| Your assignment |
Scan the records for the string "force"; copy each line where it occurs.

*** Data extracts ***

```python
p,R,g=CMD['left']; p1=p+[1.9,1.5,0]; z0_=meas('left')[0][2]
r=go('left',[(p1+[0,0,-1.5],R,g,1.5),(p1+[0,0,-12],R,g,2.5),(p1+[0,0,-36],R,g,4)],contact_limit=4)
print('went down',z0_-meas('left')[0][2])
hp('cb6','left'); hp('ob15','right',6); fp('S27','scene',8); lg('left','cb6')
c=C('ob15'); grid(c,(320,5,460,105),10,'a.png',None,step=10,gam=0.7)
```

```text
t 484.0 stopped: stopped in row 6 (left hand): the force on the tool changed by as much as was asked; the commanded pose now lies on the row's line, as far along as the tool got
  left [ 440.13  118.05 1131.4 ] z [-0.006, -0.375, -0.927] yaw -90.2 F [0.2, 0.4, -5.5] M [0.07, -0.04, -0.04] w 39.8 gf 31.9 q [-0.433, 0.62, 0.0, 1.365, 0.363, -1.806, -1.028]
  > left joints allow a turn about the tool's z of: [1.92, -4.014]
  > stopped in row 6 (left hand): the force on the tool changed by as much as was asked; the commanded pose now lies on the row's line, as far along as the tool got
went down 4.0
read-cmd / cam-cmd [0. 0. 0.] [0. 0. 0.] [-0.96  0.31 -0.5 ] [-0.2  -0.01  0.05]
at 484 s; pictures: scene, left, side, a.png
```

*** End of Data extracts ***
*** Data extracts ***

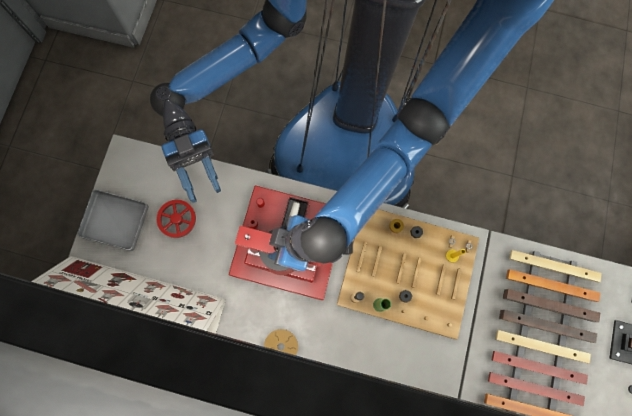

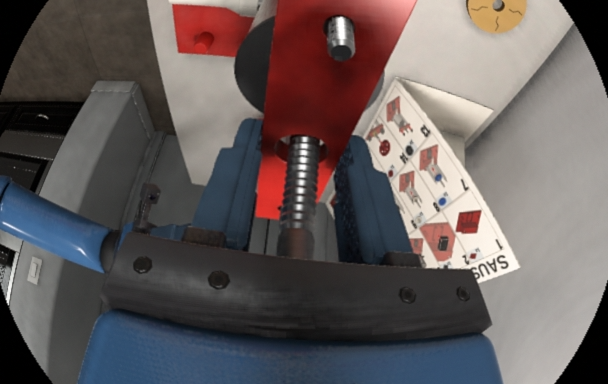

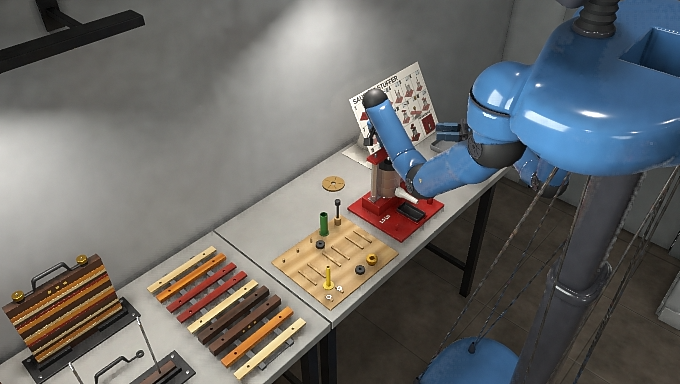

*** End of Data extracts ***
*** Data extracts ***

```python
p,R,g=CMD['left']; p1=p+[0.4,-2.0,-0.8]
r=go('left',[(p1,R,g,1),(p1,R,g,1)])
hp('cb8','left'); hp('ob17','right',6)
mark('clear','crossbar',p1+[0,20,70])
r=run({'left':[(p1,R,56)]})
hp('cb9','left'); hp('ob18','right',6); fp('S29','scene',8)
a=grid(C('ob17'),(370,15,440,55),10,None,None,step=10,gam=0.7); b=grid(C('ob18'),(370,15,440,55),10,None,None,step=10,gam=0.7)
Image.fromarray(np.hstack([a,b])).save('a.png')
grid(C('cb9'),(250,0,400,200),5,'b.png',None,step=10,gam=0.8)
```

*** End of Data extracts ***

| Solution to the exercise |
t 484.0 stopped: stopped in row 6 (left hand): the force on the tool changed by as much as was asked; the commanded pose now lies on the row's line, as far along as the tool got
  > stopped in row 6 (left hand): the force on the tool changed by as much as was asked; the commanded pose now lies on the row's line, as far along as the tool got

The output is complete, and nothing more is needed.